Puede que no sean muchos, pero cada niño que tienen recibe una dedicación total: "Nuestro trabajo no es sólo abrir la puerta, es abrir la puerta, abrazar, apoyar, saber cómo están, con qué están luchando en ese mismo momento", subraya Xana.

En su trabajo también intentan implicar a la sociedad en general, por ejemplo, a través de la policía: "Tenemos momentos en los que la GNR de Trafaria trabaja en colaboración con Cova do Mar en acciones lúdicas. Intentamos involucrarlos en nuestro trabajo para desmitificar la idea que los niños pueden tener de la GNR", dijo.

Por ejemplo, en Halloween, "suelen ir a asustar a la GNR en la comisaría, si los asustamos bien se llevan las gominolas, si no los asustamos bien, la GNR se lleva las gominolas". El año pasado no fue posible ir en persona, así que la GNR vino a la Fábrica dos Sonhos y los niños tuvieron que ganar las gominolas en un desafío de PlayStation con la policía".

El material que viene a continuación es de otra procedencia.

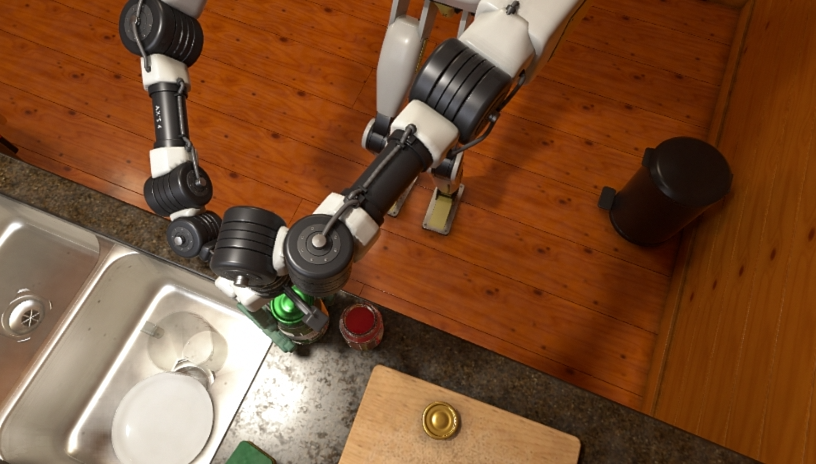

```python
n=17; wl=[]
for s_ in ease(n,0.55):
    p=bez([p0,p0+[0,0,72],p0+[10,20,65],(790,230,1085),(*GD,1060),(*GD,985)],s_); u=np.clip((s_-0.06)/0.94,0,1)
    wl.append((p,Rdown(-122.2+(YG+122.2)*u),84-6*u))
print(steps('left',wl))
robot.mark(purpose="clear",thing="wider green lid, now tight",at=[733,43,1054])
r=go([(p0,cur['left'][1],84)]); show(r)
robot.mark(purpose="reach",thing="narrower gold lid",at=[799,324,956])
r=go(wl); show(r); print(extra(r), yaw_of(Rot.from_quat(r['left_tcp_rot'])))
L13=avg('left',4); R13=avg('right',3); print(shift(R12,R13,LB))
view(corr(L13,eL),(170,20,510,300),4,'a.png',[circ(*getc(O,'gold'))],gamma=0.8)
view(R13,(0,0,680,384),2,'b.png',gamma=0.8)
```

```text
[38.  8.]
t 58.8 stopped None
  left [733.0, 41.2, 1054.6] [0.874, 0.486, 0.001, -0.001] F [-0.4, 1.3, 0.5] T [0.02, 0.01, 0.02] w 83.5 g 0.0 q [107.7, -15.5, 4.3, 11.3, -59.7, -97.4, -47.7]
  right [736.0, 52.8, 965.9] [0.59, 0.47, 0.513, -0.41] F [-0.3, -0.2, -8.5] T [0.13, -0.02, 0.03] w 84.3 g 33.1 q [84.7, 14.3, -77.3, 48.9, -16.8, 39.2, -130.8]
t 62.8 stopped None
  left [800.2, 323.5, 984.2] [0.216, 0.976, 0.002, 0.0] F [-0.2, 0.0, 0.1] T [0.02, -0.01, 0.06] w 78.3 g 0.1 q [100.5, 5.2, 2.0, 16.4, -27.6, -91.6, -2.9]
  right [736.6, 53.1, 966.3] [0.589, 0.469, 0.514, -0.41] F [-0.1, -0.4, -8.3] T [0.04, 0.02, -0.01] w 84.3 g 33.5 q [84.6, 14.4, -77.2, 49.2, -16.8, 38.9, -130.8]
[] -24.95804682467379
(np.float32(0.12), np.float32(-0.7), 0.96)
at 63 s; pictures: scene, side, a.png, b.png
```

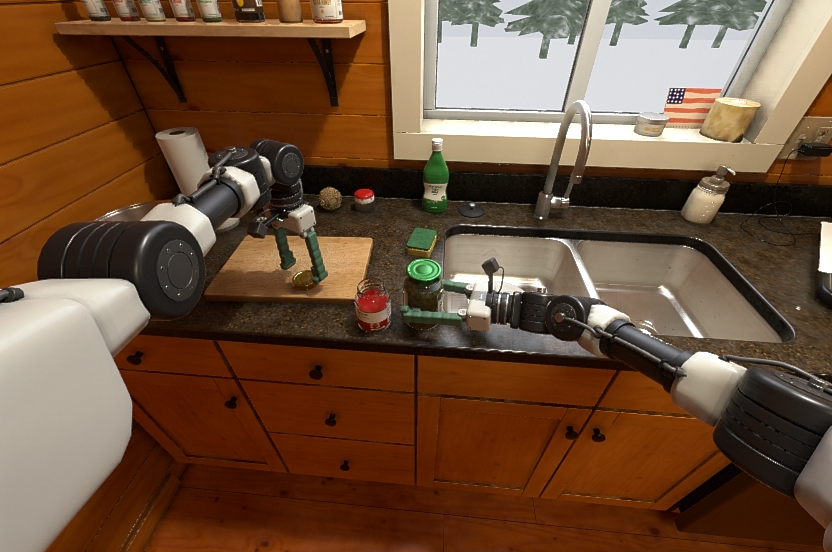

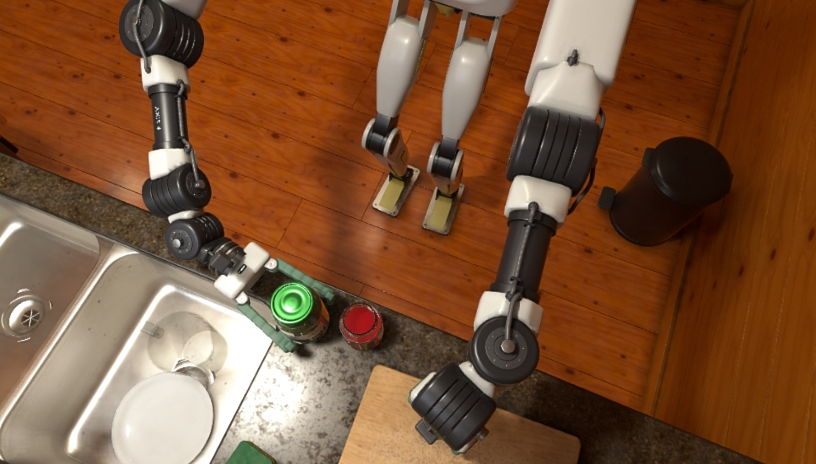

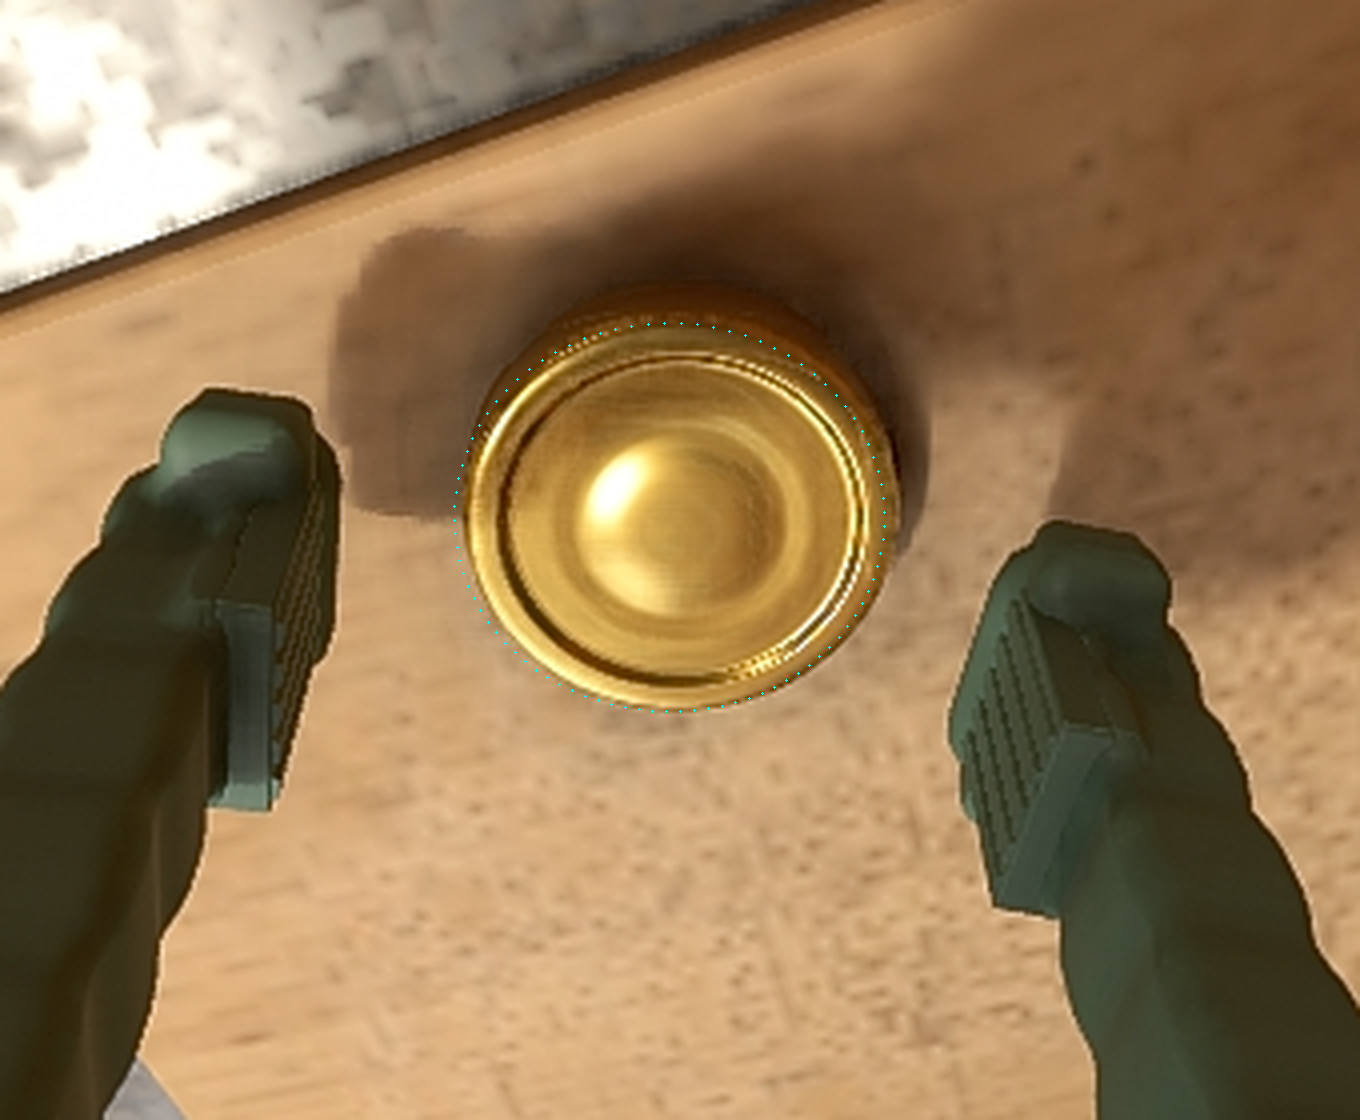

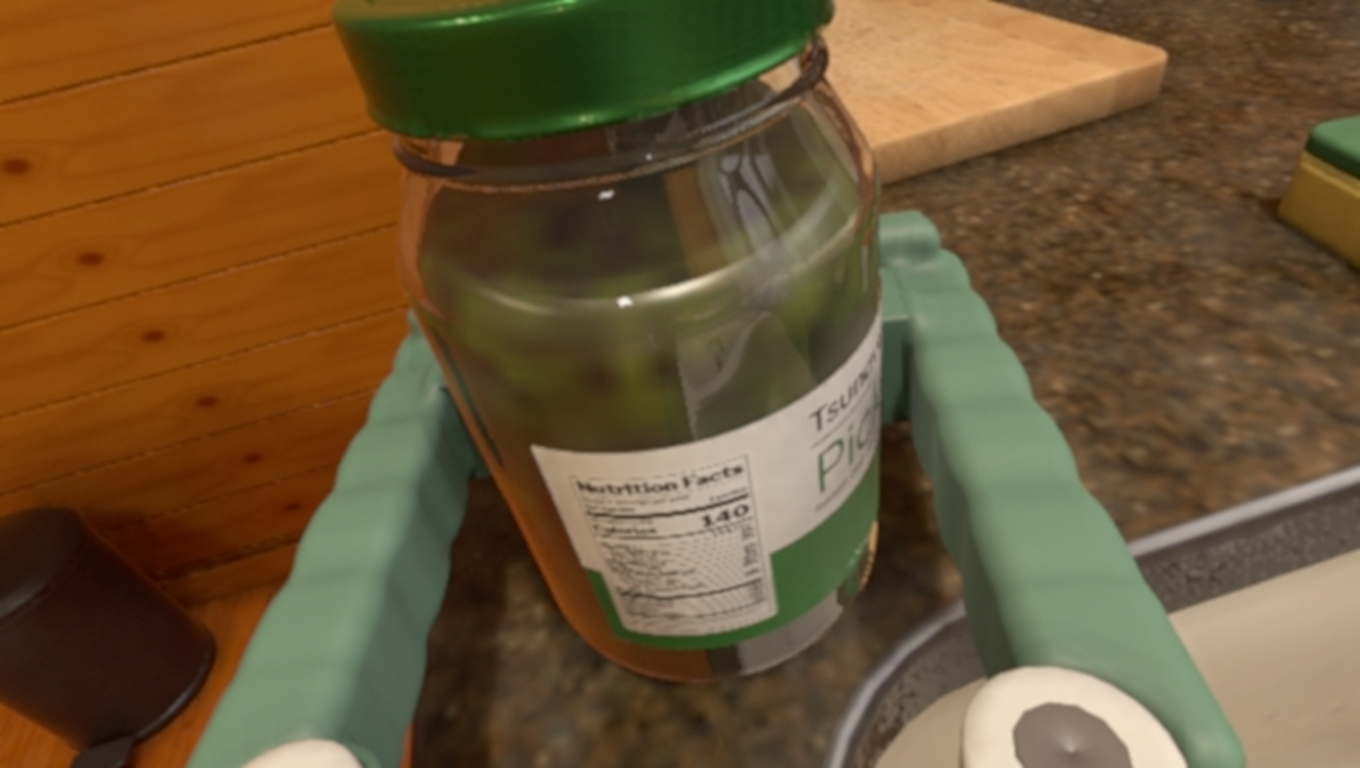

En cinco años, la Fábrica do Sonhos ha acogido ya a 112 niños. Está abierta de martes a viernes, de 15.30 a 19.30 horas, y los sábados por la mañana, y depende de la ayuda de donaciones y voluntarios, ya que por el momento sólo pueden mantener a una persona con un sueldo.

Portugal News ha intentado ponerse en contacto con el Ayuntamiento de Almada para pedir aclaraciones sobre este problema social, pero al cierre de esta edición no habíamos recibido respuesta.